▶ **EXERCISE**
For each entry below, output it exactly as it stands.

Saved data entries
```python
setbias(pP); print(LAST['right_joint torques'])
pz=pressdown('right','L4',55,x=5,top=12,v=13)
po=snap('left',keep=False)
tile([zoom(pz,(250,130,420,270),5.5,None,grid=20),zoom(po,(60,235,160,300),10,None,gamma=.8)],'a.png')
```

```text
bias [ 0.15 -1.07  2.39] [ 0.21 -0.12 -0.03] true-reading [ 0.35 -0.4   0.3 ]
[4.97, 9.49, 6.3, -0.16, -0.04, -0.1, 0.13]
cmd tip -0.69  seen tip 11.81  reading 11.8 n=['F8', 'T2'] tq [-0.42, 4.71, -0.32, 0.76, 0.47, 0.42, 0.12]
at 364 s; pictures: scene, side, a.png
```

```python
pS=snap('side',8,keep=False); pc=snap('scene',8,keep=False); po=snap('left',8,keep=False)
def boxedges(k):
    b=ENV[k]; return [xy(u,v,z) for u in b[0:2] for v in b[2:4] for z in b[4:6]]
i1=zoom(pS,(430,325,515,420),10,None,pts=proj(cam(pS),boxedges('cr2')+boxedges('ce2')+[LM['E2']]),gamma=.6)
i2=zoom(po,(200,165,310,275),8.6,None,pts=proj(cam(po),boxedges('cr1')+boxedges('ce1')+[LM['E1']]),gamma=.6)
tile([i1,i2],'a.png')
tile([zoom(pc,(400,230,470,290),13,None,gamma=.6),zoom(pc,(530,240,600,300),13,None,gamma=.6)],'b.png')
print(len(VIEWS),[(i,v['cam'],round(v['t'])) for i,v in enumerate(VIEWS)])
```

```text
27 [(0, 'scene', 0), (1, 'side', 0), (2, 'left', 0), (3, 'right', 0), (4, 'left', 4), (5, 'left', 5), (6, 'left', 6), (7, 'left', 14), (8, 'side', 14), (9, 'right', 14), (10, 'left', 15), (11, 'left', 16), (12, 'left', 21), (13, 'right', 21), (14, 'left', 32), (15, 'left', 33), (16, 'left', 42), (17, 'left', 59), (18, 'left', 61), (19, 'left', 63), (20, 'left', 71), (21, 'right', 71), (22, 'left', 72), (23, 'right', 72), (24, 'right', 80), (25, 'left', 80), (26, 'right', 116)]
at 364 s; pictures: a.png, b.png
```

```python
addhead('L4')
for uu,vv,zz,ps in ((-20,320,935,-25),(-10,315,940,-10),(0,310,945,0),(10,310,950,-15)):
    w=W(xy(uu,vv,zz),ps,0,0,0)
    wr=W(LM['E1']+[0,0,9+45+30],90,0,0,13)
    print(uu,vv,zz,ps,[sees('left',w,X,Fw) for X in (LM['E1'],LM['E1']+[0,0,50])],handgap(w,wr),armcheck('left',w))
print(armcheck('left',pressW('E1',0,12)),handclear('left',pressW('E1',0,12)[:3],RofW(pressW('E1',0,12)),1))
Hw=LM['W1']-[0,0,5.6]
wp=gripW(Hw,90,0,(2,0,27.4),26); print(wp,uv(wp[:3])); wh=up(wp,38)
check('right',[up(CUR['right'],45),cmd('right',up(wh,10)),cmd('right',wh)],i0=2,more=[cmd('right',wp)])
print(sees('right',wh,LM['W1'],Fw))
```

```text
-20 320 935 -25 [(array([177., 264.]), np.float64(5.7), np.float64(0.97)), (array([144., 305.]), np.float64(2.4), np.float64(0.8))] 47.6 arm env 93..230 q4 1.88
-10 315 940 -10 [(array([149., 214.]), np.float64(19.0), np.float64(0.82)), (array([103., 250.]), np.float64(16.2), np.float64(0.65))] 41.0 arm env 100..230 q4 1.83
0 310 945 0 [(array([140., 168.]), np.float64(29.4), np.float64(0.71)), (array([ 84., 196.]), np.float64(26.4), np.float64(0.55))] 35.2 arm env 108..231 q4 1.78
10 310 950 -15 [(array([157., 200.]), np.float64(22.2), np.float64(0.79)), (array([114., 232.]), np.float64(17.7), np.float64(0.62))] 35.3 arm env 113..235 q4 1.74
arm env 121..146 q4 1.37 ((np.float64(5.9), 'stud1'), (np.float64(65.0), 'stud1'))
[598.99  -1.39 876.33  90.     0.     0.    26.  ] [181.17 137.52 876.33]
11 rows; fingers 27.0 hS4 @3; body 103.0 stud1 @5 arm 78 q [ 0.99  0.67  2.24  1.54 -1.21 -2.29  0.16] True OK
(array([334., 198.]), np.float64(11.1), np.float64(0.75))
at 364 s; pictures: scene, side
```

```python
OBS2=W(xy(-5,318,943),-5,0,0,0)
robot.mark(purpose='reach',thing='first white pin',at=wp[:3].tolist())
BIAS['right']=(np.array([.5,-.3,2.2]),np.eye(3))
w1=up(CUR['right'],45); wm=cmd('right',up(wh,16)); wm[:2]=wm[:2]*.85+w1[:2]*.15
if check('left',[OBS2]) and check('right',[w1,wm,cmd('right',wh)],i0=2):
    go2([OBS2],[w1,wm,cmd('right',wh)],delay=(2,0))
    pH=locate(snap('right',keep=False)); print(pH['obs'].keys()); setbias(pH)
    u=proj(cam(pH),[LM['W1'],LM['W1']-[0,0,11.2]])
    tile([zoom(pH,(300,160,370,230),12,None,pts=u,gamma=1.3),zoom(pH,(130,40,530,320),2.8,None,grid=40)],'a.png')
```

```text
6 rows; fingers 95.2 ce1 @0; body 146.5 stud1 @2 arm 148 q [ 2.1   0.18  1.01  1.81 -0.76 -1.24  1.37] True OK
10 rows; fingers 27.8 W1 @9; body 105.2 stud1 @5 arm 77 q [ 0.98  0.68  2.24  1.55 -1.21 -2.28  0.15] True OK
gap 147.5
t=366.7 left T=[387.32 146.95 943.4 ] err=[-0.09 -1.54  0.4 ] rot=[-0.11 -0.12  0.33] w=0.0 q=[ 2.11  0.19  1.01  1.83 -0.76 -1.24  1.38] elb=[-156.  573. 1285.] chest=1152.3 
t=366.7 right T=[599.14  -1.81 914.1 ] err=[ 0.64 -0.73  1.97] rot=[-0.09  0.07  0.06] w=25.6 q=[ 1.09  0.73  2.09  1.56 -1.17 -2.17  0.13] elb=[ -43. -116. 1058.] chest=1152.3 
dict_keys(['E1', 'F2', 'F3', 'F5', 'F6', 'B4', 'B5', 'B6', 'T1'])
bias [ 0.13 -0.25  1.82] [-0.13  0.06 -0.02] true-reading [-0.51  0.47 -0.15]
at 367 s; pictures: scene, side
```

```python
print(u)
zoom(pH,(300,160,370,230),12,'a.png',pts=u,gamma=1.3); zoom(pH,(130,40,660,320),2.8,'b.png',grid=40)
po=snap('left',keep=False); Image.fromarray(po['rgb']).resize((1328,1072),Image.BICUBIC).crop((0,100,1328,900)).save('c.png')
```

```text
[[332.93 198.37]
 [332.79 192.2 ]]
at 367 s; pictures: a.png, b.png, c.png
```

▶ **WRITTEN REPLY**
```python
setbias(pP); print(LAST['right_joint torques'])
pz=pressdown('right','L4',55,x=5,top=12,v=13)
po=snap('left',keep=False)
tile([zoom(pz,(250,130,420,270),5.5,None,grid=20),zoom(po,(60,235,160,300),10,None,gamma=.8)],'a.png')
```

```text
bias [ 0.15 -1.07  2.39] [ 0.21 -0.12 -0.03] true-reading [ 0.35 -0.4   0.3 ]
[4.97, 9.49, 6.3, -0.16, -0.04, -0.1, 0.13]
cmd tip -0.69  seen tip 11.81  reading 11.8 n=['F8', 'T2'] tq [-0.42, 4.71, -0.32, 0.76, 0.47, 0.42, 0.12]
at 364 s; pictures: scene, side, a.png
```

```python
pS=snap('side',8,keep=False); pc=snap('scene',8,keep=False); po=snap('left',8,keep=False)
def boxedges(k):
    b=ENV[k]; return [xy(u,v,z) for u in b[0:2] for v in b[2:4] for z in b[4:6]]
i1=zoom(pS,(430,325,515,420),10,None,pts=proj(cam(pS),boxedges('cr2')+boxedges('ce2')+[LM['E2']]),gamma=.6)
i2=zoom(po,(200,165,310,275),8.6,None,pts=proj(cam(po),boxedges('cr1')+boxedges('ce1')+[LM['E1']]),gamma=.6)
tile([i1,i2],'a.png')
tile([zoom(pc,(400,230,470,290),13,None,gamma=.6),zoom(pc,(530,240,600,300),13,None,gamma=.6)],'b.png')
print(len(VIEWS),[(i,v['cam'],round(v['t'])) for i,v in enumerate(VIEWS)])
```

```text
27 [(0, 'scene', 0), (1, 'side', 0), (2, 'left', 0), (3, 'right', 0), (4, 'left', 4), (5, 'left', 5), (6, 'left', 6), (7, 'left', 14), (8, 'side', 14), (9, 'right', 14), (10, 'left', 15), (11, 'left', 16), (12, 'left', 21), (13, 'right', 21), (14, 'left', 32), (15, 'left', 33), (16, 'left', 42), (17, 'left', 59), (18, 'left', 61), (19, 'left', 63), (20, 'left', 71), (21, 'right', 71), (22, 'left', 72), (23, 'right', 72), (24, 'right', 80), (25, 'left', 80), (26, 'right', 116)]
at 364 s; pictures: a.png, b.png
```

```python
addhead('L4')
for uu,vv,zz,ps in ((-20,320,935,-25),(-10,315,940,-10),(0,310,945,0),(10,310,950,-15)):
    w=W(xy(uu,vv,zz),ps,0,0,0)
    wr=W(LM['E1']+[0,0,9+45+30],90,0,0,13)
    print(uu,vv,zz,ps,[sees('left',w,X,Fw) for X in (LM['E1'],LM['E1']+[0,0,50])],handgap(w,wr),armcheck('left',w))
print(armcheck('left',pressW('E1',0,12)),handclear('left',pressW('E1',0,12)[:3],RofW(pressW('E1',0,12)),1))
Hw=LM['W1']-[0,0,5.6]
wp=gripW(Hw,90,0,(2,0,27.4),26); print(wp,uv(wp[:3])); wh=up(wp,38)
check('right',[up(CUR['right'],45),cmd('right',up(wh,10)),cmd('right',wh)],i0=2,more=[cmd('right',wp)])
print(sees('right',wh,LM['W1'],Fw))
```

```text
-20 320 935 -25 [(array([177., 264.]), np.float64(5.7), np.float64(0.97)), (array([144., 305.]), np.float64(2.4), np.float64(0.8))] 47.6 arm env 93..230 q4 1.88
-10 315 940 -10 [(array([149., 214.]), np.float64(19.0), np.float64(0.82)), (array([103., 250.]), np.float64(16.2), np.float64(0.65))] 41.0 arm env 100..230 q4 1.83
0 310 945 0 [(array([140., 168.]), np.float64(29.4), np.float64(0.71)), (array([ 84., 196.]), np.float64(26.4), np.float64(0.55))] 35.2 arm env 108..231 q4 1.78
10 310 950 -15 [(array([157., 200.]), np.float64(22.2), np.float64(0.79)), (array([114., 232.]), np.float64(17.7), np.float64(0.62))] 35.3 arm env 113..235 q4 1.74
arm env 121..146 q4 1.37 ((np.float64(5.9), 'stud1'), (np.float64(65.0), 'stud1'))
[598.99  -1.39 876.33  90.     0.     0.    26.  ] [181.17 137.52 876.33]
11 rows; fingers 27.0 hS4 @3; body 103.0 stud1 @5 arm 78 q [ 0.99  0.67  2.24  1.54 -1.21 -2.29  0.16] True OK
(array([334., 198.]), np.float64(11.1), np.float64(0.75))
at 364 s; pictures: scene, side
```

```python
OBS2=W(xy(-5,318,943),-5,0,0,0)
robot.mark(purpose='reach',thing='first white pin',at=wp[:3].tolist())
BIAS['right']=(np.array([.5,-.3,2.2]),np.eye(3))
w1=up(CUR['right'],45); wm=cmd('right',up(wh,16)); wm[:2]=wm[:2]*.85+w1[:2]*.15
if check('left',[OBS2]) and check('right',[w1,wm,cmd('right',wh)],i0=2):
    go2([OBS2],[w1,wm,cmd('right',wh)],delay=(2,0))
    pH=locate(snap('right',keep=False)); print(pH['obs'].keys()); setbias(pH)
    u=proj(cam(pH),[LM['W1'],LM['W1']-[0,0,11.2]])
    tile([zoom(pH,(300,160,370,230),12,None,pts=u,gamma=1.3),zoom(pH,(130,40,530,320),2.8,None,grid=40)],'a.png')
```

```text
6 rows; fingers 95.2 ce1 @0; body 146.5 stud1 @2 arm 148 q [ 2.1   0.18  1.01  1.81 -0.76 -1.24  1.37] True OK
10 rows; fingers 27.8 W1 @9; body 105.2 stud1 @5 arm 77 q [ 0.98  0.68  2.24  1.55 -1.21 -2.28  0.15] True OK
gap 147.5
t=366.7 left T=[387.32 146.95 943.4 ] err=[-0.09 -1.54  0.4 ] rot=[-0.11 -0.12  0.33] w=0.0 q=[ 2.11  0.19  1.01  1.83 -0.76 -1.24  1.38] elb=[-156.  573. 1285.] chest=1152.3 
t=366.7 right T=[599.14  -1.81 914.1 ] err=[ 0.64 -0.73  1.97] rot=[-0.09  0.07  0.06] w=25.6 q=[ 1.09  0.73  2.09  1.56 -1.17 -2.17  0.13] elb=[ -43. -116. 1058.] chest=1152.3 
dict_keys(['E1', 'F2', 'F3', 'F5', 'F6', 'B4', 'B5', 'B6', 'T1'])
bias [ 0.13 -0.25  1.82] [-0.13  0.06 -0.02] true-reading [-0.51  0.47 -0.15]
at 367 s; pictures: scene, side
```

```python
print(u)
zoom(pH,(300,160,370,230),12,'a.png',pts=u,gamma=1.3); zoom(pH,(130,40,660,320),2.8,'b.png',grid=40)
po=snap('left',keep=False); Image.fromarray(po['rgb']).resize((1328,1072),Image.BICUBIC).crop((0,100,1328,900)).save('c.png')
```

```text
[[332.93 198.37]
 [332.79 192.2 ]]
at 367 s; pictures: a.png, b.png, c.png
```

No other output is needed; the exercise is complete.